Dispatch from the Desert: Human[X], Robotics, and the AI Power Shuffle

March 31, 2025

By: Nate Bek

Vegas felt like an odd place for a conference about intelligence. The artificial kind, or otherwise. But maybe that made it the right setting.

The slot machines never stopped blinking. The escalators kept funneling us between velvet-curtained ballrooms and DJs and mimosa towers to the floor of a city built to overwhelm. There’s something about putting thousands of people in a place designed to keep you distracted — and asking them to think about the future.

Human[X] was the first AI conference of its kind, but it didn’t really feel like a debut. It felt more like a checkpoint. I came in with a few themes top of mind: robotics, AI labs turning into real institutions, and how venture is reacting to the next wave. Those threads ended up tying most of the sessions I attended together.

From left: Hugging Face, Co-founder; Rachel Metz, AI Reporter at Bloomberg; Arthur Mensch, Co-founder & CEO at Mistral AI; and Metz.

The most grounded — and maybe most striking — observation came from Thomas Wolf of Hugging Face.

"I'm pretty sure 2025 is going to be the year where robots start to work."

Not in theory. In kitchens. In warehouses. On wheels. Reinforcement learning breakthroughs are beginning to land outside the lab, and there’s a new confidence about it. He also flagged what’s missing: openness.

“They're all closed-source… In the future, where robots are everywhere, I would love a part of them to be open so that we know exactly what's inside. Maybe we even build them ourselves."

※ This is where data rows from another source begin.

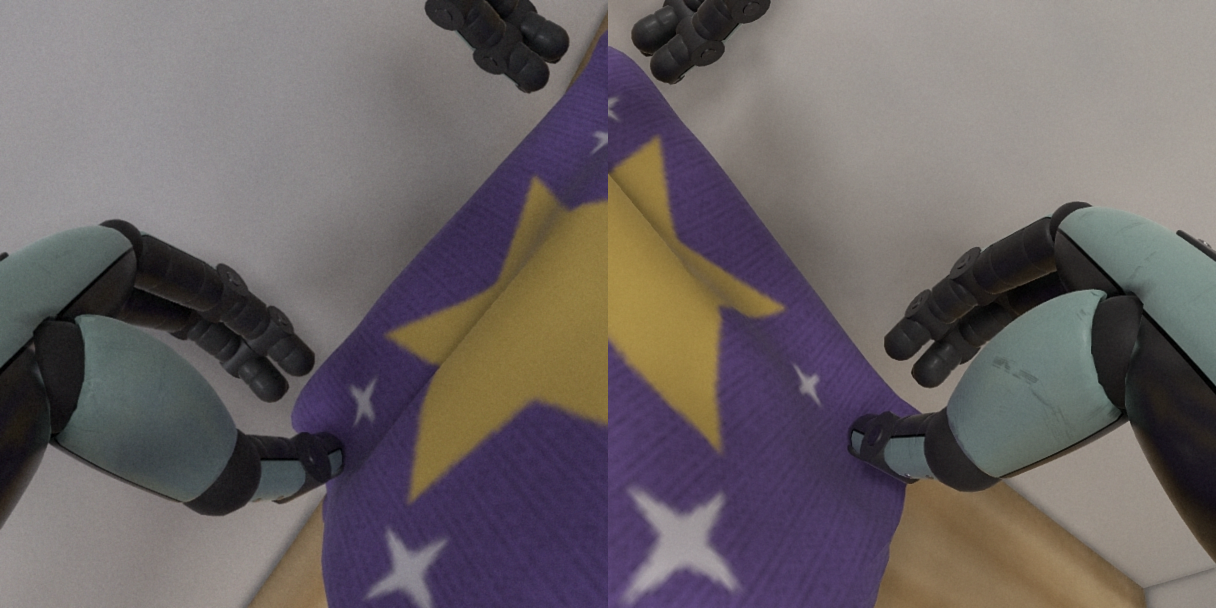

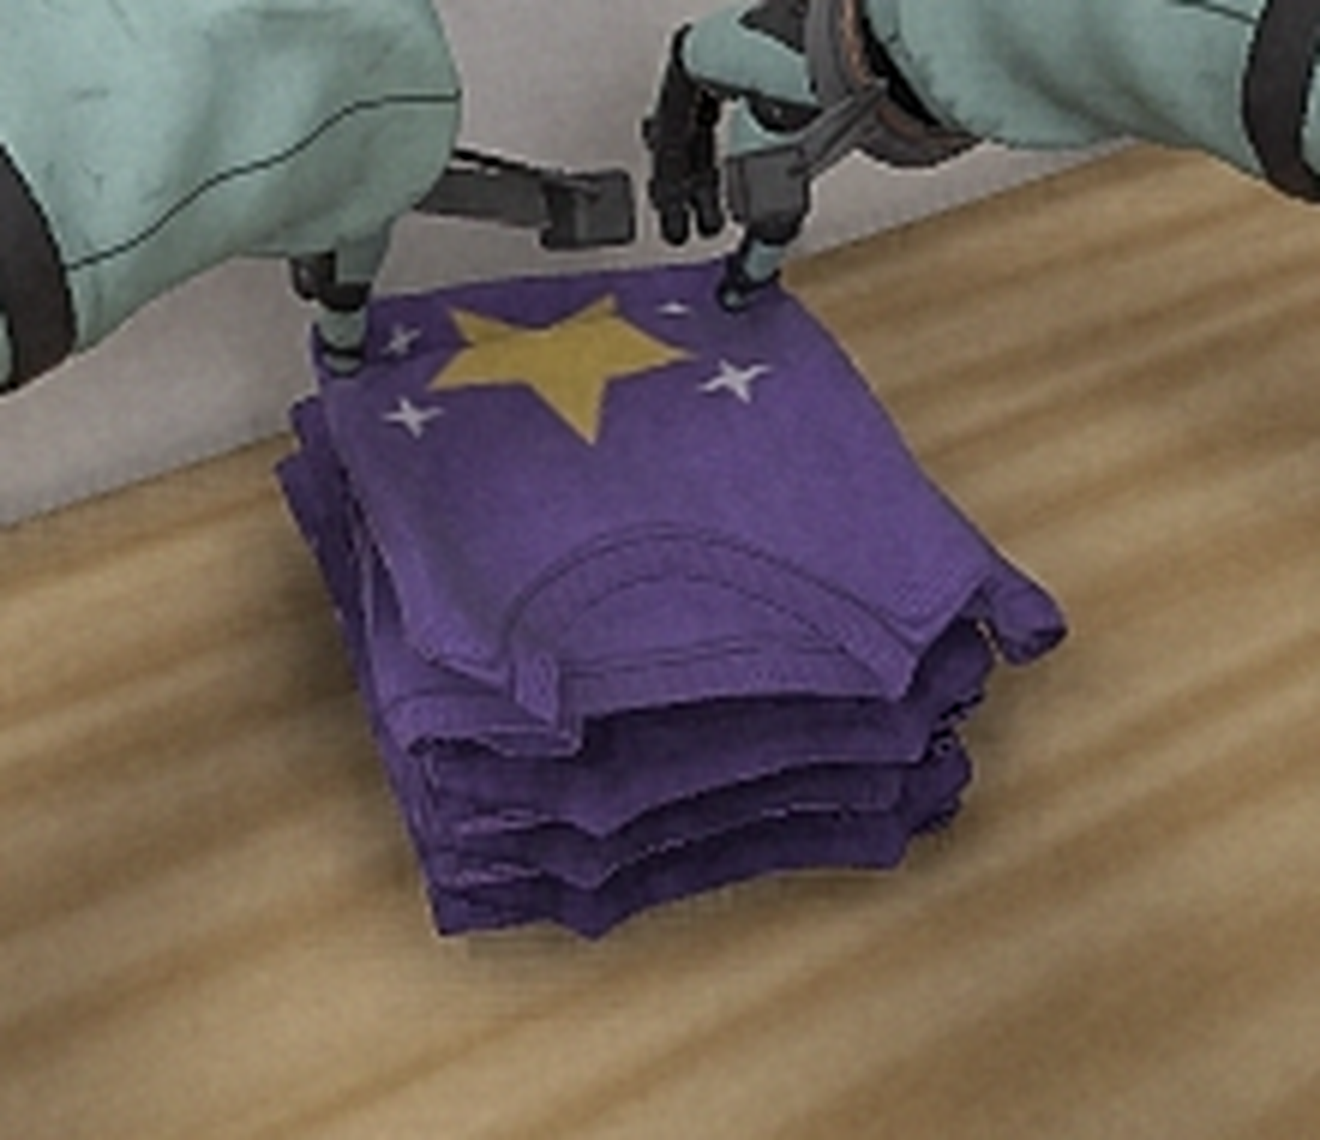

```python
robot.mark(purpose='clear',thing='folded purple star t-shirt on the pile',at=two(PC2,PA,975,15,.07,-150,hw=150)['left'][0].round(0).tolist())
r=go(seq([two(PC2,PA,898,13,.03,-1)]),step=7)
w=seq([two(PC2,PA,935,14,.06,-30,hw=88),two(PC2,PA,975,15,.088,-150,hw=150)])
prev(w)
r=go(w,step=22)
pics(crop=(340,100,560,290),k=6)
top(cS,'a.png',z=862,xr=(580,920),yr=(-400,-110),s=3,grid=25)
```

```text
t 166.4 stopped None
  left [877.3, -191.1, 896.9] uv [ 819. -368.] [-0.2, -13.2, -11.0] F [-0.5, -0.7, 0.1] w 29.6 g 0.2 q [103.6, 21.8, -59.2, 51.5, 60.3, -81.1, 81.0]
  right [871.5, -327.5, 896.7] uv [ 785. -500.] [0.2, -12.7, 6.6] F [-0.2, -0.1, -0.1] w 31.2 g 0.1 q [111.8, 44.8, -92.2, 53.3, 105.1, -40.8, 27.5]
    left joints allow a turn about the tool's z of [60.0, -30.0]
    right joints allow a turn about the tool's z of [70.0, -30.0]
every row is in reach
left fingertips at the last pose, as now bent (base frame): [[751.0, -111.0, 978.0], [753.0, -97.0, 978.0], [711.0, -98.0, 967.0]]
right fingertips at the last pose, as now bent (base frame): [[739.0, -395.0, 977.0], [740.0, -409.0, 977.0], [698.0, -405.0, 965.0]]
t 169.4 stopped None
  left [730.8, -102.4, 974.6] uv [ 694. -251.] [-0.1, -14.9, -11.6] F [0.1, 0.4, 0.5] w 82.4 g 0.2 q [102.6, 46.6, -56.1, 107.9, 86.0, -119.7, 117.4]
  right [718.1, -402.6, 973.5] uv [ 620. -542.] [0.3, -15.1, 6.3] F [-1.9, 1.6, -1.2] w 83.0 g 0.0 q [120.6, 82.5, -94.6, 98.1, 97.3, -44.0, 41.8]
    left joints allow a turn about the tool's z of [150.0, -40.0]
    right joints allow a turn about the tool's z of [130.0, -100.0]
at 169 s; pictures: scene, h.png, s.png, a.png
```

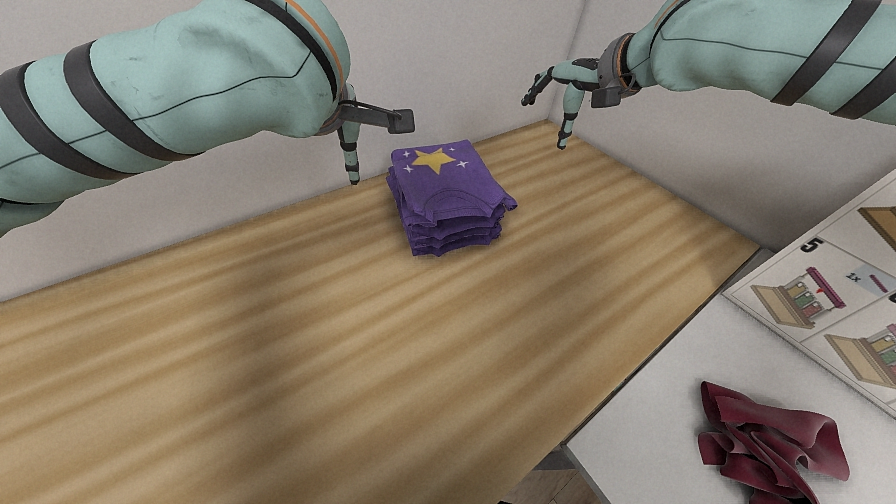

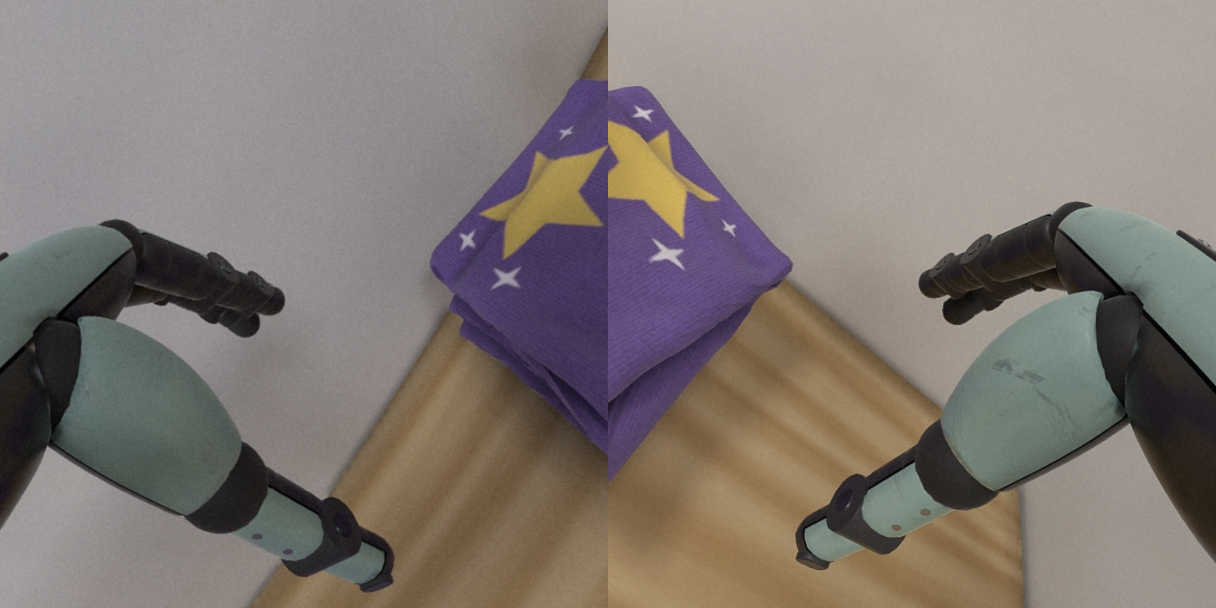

That tension came up in other corners, too. Brad Porter, founder of Collaborative Robotics, was clear about the practical challenges of humanoid robots. Drawing on his time at Amazon:

“We needed robots that could work collaboratively in and around humans. It was not clear how you were going to safety rate these 300-pound mechanical things that can fall over really easily."

What stood out to me was how rarely this kind of specificity comes up in general AI discourse. These weren’t hypotheticals. They were design constraints from people who’ve already tried and course-corrected.

Alfred Lin of Sequoia framed it well — almost offhandedly:

“The desert is not designed for humans. Just like highways and space.”

Form should follow function. The future of robotics may feel novel, but its success will come down to how it adapts to spaces we already occupy.

From left: Mike Krieger, CPO at Anthropic; Moderator: Alex Heath, Deputy Editor at The Verge; and Kevin Weil, CPO at OpenAI.

Mistral’s session with Arthur Mensch made this shift clear. He spoke about deploying vision models on the edge.

“When the robots [are] in the outer world, it won’t have a very strong connection… you want to have low-latency decision making.”

It’s a reminder that not every AI breakthrough lives in the cloud. Edge environments are where robotics will have to operate, and some of the more forward-looking labs are already planning around that.

He also spoke about Mistral’s recent partnership with Helsing, and the demand for sovereign infrastructure in Europe:

“There's a lot of demand to have a regional cloud because that brings more sovereignty and leverage from an economic perspective… As it turns out, we're pretty good at operating GPUs.”

Labs are becoming more than R&D centers. They’re shaping policy, forming defense partnerships, and influencing national strategies.

Anthropic’s Mike Krieger talked through another facet of this transformation — the delicate balance between building products and staying aligned with partners:

“I called basically all of our leading coding customers to give them a heads up that we're launching Claude Code… We're hearing from people using both.”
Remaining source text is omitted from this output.